Property resales in the September quarter last year have accounted for an impressive $14 billion in profits, new data is showing, with Sydney and Melbourne unsurprisingly doing most of the heavy lifting.
During the September 2018 quarter, the sheer majority of Australian property resold for a profit at 88.9 per cent, accounting for $14.06 billion in profit, according to the latest edition of the CoreLogic Pain & Gain report.
Of this profit, Sydney and Melbourne resale profits contributed the most, accounting for 31 per cent and 24.7 per cent, respectively.
According to Cameron Kusher, head of research at CoreLogic, this is due to the higher costs associated with property in these capital cities, as well as strong growth prior to the recent downturn.
The profitability of Sydney and Melbourne is even having a bleed-through effect to nearby regional areas, which Mr Kusher said some are recording fewer resales at a loss than capital cities.
Following these two capital cities, Brisbane contributed 8.4 per cent, Perth contributed 5.9 per cent, Adelaide contributed 3.2 per cent, Hobart and Canberra both contributed 0.9 of a percentage point each and Darwin contributed 0.2 of a percentage point.

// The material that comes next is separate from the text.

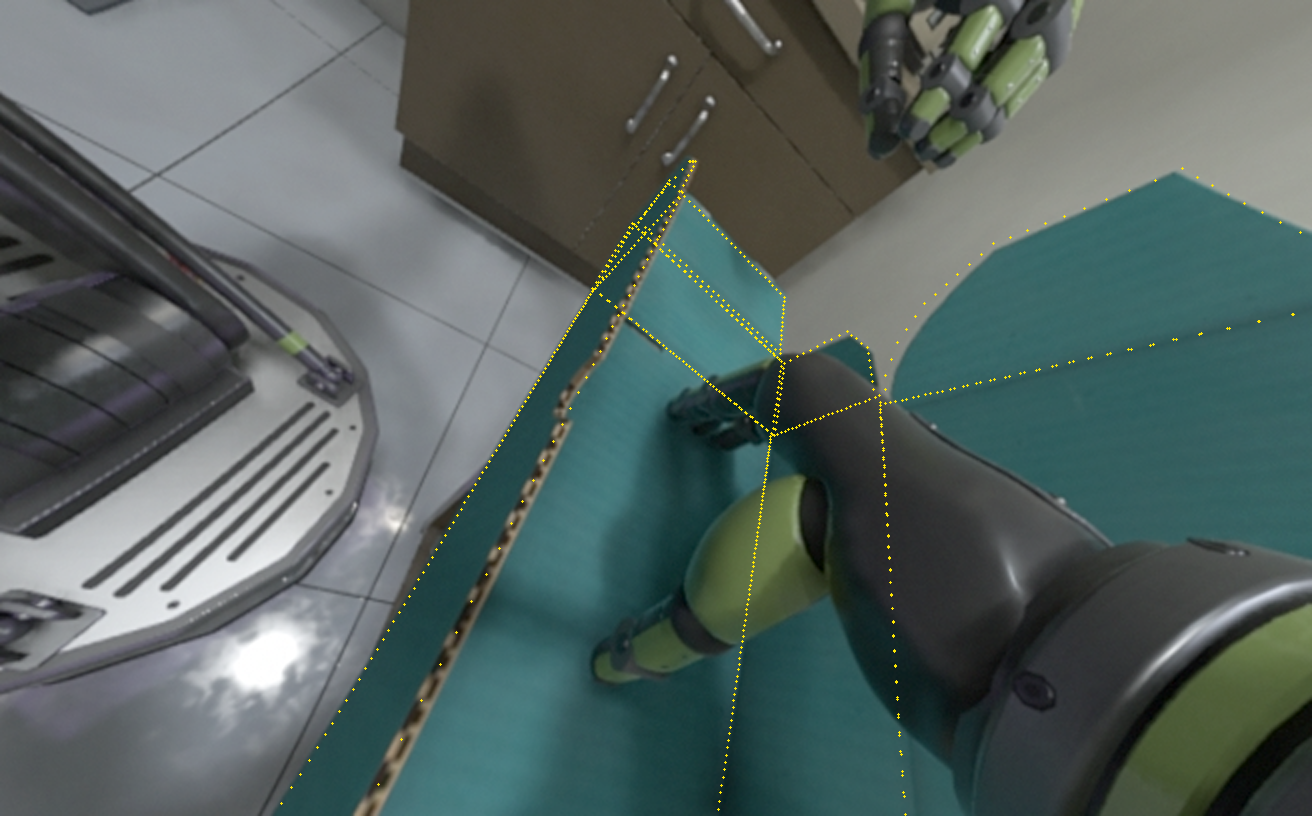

Looking broadly at the data, capital city markets are recording higher resales at a profit when compared to regional markets, but Mr Kusher pointed out that the number of resales at a loss were on the rise in capital cities compared to regional areas.
Meanwhile, 11.1 per cent of resales resulted in a loss nationally, resulting in $488.1 million.
Six regional areas in particular saw resale losses at least 40 per cent over the quarter, which included the southern outback of WA at 42.2 per cent, Darwin at 44.8 per cent, the Mackay-Isaac-Whitsunday region in Queensland at 45.9 per cent, Townsville at 47.3 per cent, Central Queensland at 49.4 per cent, and the northern outback of WA at 68.1 per cent.
“It’s important to note though, that although in many of these regions the share of losses is now lower than at the peak, when you consider the material decline in values across these regions, these instances of loss remain elevated,” Mr Kusher said.
“We expect the proportion of loss-making resales to climb further over the coming quarters as housing market conditions continue to slow.”
Investors were also found to be reselling property at a loss more so than owner-occupiers, at 13.8 per cent to 10.1 per cent.
Hobart was the only capital city where investors saw less losses than owner-occupiers, with 100 per cent of all investors selling at a profit.
Houses are reselling at profit more successfully than units, with 90.8 per cent resales being profitable, as opposed to 83.6 per cent.